Nonostante un ordinamento del lavoro avanzato, e ufficialmente comunista, si
praticano in questo paese condizioni di lavoro terribili. I lavoratori, spesso
migranti interni senza permesso, sono privati dei documenti e costretti a
lavorare e dormire nella stessa fabbrica.
Devono depositare alcuni mesi di stipendio quando iniziano a lavorare (quasi
mai restituiti) e devono pagare vitto e alloggio alla fabbrica.
La China Labour Watch denuncia che per ogni paio di scarpe vendute, come
dicevamo prima a 100 dollari, un operaio cinese percepisce circa 0,4 dollari,
circa 900 lire, mentre per la pubblicità Tiger Woods percepisce, solo da
Nike, circa 100 milioni al giorno). Con la sua sponsorizzazione si potrebbero
pagare 40 mila lavoratori cinesi (stipendio correlato su base giornaliera 1,1
dollari al giorno = 2500 lire circa).
Spesso anche queste misere paghe ufficiali non sono rispettate e circa il 30%
dei lavoratori intervistati dichiara di percepire meno dei 33 dollari mensili
sbandierati.
Il lavoro è a cottimo, e visti i bassi salari si è forzati a
lavorare 12 ore al giorno per 7 giorni la settimana, con un solo giorno di
libertà al mese; niente maternità, niente malattia o infortunio,
nessun compenso per il licenziamento, niente pensione. Alcune di queste
garanzie sociali sono riservate solo agli impiegati di livello superiore, o ai
dirigenti.
In Indonesia, un'indagine recente condotta in alcune fabbriche di Nike e Adidas
("We are not machines" in www.cleanclothes.org) rivela che migliaia di
lavoratrici/ori continuano a vivere in grande povertà e a dover lavorare
un gran numero di ore per integrare una paga misera.

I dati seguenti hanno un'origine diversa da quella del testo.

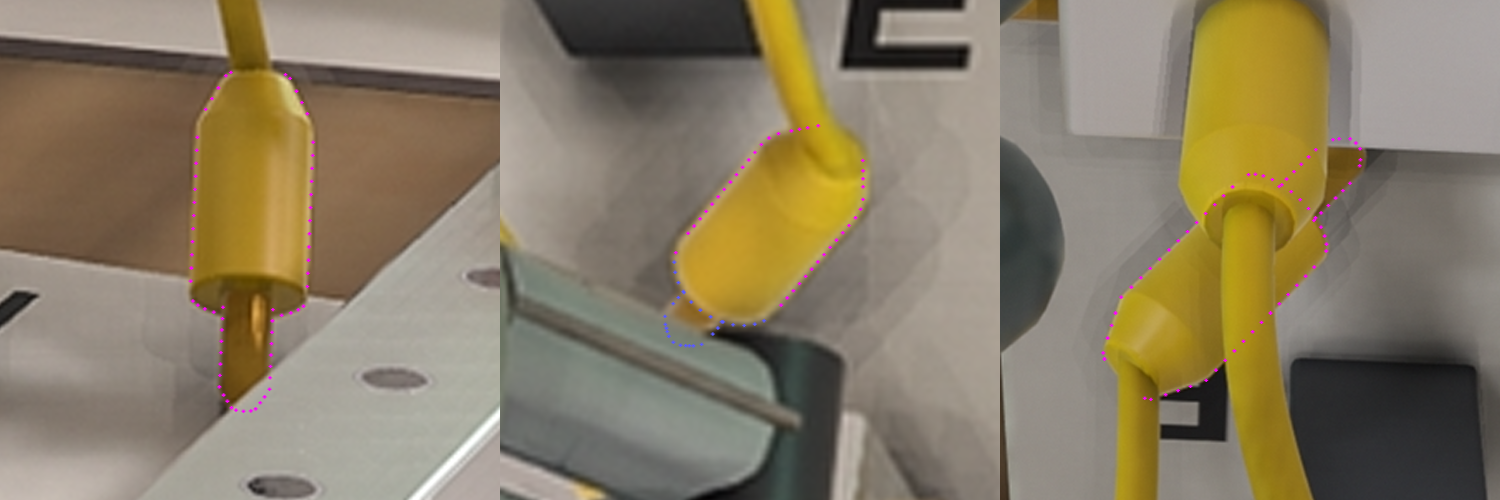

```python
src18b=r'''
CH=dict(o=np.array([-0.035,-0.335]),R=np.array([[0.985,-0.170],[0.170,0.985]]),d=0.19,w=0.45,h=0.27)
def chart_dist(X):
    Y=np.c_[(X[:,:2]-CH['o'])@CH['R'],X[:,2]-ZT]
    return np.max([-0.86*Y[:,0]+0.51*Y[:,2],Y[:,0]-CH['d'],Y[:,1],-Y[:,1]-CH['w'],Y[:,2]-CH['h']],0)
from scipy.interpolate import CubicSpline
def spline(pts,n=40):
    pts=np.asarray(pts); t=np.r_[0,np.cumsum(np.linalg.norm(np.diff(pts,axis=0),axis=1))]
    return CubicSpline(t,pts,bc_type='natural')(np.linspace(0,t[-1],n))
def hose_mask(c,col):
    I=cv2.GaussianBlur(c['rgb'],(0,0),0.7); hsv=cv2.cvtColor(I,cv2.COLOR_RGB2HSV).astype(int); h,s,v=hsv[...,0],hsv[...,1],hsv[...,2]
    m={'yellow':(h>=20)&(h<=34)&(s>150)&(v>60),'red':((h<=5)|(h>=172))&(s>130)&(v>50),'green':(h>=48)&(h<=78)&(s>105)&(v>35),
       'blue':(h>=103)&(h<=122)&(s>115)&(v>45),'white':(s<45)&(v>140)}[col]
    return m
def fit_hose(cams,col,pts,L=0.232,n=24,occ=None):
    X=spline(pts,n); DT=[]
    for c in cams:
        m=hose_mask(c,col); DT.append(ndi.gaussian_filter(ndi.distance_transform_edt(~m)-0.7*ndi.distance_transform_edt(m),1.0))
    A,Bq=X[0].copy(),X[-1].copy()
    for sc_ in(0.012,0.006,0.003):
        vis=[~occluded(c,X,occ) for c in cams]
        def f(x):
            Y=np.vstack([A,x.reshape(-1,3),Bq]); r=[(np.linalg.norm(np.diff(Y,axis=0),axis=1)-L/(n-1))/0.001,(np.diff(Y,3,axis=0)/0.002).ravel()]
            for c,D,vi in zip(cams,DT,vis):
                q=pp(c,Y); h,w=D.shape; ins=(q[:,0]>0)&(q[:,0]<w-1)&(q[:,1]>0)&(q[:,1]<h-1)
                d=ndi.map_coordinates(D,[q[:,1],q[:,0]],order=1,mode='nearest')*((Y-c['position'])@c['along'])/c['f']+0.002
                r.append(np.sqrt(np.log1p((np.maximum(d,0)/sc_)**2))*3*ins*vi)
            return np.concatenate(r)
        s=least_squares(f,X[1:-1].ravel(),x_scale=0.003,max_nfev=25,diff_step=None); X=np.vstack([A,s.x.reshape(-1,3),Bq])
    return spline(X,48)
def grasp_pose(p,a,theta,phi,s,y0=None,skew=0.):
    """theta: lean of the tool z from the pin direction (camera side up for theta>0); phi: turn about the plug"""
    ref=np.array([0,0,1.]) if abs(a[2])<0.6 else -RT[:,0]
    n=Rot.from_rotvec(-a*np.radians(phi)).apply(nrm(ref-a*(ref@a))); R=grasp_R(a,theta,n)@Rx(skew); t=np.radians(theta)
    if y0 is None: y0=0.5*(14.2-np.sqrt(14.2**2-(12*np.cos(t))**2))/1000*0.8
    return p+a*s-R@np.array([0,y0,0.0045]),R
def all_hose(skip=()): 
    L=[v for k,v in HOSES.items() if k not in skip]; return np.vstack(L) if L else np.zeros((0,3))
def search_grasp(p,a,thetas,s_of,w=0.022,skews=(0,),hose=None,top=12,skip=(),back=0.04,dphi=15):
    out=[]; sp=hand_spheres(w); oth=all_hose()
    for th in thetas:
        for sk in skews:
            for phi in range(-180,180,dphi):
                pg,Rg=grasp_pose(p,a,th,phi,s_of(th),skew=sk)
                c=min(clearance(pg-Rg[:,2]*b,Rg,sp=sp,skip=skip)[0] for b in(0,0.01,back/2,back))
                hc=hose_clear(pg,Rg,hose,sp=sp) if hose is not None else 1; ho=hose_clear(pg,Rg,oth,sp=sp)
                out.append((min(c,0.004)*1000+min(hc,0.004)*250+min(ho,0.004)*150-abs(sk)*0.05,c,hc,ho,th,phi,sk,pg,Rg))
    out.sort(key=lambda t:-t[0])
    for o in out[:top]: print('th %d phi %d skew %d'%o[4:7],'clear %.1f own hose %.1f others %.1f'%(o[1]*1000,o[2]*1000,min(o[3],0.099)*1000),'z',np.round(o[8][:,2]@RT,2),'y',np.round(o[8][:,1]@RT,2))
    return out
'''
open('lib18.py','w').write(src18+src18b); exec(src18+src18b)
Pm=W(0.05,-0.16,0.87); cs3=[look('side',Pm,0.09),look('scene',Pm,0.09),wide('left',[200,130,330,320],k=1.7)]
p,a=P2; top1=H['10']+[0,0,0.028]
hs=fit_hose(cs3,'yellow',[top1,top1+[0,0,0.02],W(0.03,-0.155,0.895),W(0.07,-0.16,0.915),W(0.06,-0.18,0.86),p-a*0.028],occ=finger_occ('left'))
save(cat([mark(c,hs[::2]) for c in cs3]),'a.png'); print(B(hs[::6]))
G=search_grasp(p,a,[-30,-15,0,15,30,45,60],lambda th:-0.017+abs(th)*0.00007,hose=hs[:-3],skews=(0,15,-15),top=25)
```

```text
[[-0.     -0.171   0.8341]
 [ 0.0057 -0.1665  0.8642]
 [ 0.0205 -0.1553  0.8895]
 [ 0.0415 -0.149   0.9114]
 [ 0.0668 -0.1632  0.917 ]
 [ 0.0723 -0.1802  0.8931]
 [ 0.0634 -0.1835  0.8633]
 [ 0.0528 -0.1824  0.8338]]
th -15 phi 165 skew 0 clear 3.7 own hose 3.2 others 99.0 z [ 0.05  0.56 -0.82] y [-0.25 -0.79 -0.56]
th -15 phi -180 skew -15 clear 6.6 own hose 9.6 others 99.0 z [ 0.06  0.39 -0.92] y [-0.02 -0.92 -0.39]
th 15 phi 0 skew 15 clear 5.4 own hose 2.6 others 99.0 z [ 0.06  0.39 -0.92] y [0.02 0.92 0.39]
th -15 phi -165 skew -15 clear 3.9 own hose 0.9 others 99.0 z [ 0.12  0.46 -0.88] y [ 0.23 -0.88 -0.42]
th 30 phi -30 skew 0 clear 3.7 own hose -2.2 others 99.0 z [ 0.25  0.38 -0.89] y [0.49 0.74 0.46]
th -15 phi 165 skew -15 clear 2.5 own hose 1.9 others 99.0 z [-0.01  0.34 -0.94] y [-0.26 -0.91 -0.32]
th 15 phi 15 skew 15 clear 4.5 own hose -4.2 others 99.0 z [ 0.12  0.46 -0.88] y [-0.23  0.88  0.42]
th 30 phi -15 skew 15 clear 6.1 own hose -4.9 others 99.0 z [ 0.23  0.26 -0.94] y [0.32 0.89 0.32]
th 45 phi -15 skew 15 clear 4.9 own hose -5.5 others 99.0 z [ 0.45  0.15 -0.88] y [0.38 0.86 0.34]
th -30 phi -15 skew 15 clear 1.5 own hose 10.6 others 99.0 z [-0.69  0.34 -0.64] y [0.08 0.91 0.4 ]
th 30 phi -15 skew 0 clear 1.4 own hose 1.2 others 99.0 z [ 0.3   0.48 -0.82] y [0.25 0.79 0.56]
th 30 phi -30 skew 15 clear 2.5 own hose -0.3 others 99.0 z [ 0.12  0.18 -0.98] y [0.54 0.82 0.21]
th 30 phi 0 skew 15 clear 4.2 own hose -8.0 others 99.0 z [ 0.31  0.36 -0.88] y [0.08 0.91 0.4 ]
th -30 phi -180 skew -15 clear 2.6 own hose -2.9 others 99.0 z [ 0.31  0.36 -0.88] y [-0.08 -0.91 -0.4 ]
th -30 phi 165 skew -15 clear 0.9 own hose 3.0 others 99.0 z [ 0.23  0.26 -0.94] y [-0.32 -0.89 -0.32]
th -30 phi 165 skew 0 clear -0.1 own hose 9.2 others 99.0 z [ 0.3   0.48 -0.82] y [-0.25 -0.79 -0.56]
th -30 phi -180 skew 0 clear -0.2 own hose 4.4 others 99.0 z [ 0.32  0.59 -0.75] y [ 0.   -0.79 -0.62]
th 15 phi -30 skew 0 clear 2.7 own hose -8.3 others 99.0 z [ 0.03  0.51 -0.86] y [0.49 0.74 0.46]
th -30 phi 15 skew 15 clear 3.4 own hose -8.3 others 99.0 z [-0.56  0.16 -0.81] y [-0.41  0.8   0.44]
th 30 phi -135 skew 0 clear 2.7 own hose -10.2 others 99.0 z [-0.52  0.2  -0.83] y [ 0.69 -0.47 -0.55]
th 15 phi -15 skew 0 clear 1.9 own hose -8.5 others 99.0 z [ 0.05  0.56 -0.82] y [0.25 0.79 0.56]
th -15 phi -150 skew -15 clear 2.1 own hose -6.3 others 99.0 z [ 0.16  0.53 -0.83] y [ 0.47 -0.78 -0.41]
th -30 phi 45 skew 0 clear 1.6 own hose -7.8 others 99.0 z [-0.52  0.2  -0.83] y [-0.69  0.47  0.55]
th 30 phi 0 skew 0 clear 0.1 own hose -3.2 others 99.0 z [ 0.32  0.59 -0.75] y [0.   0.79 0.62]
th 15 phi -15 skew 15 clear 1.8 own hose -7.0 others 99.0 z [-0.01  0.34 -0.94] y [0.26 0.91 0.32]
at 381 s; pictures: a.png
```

Con 2 dollari al giorno, in un paese stremato da un'inflazione crescente, una
famiglia contrae debiti per arrivare alla fine del mese e manda i figli presso
parenti nei villaggi per rivederli solo tre o quattro volte all'anno. Per aver
organizzato uno sciopero si può finire in galera, come è capitato
lo scorso anno a Ngadinah, operaia per un fornitore di Adidas; per aver
rilasciato un'intervista si può venire aggrediti a colpi di machete,
come è capitato Rakhmat Suryadi, esponente sindacale alla Nikomas, uno
dei principali fornitori di Nike e Adidas in Indonesia.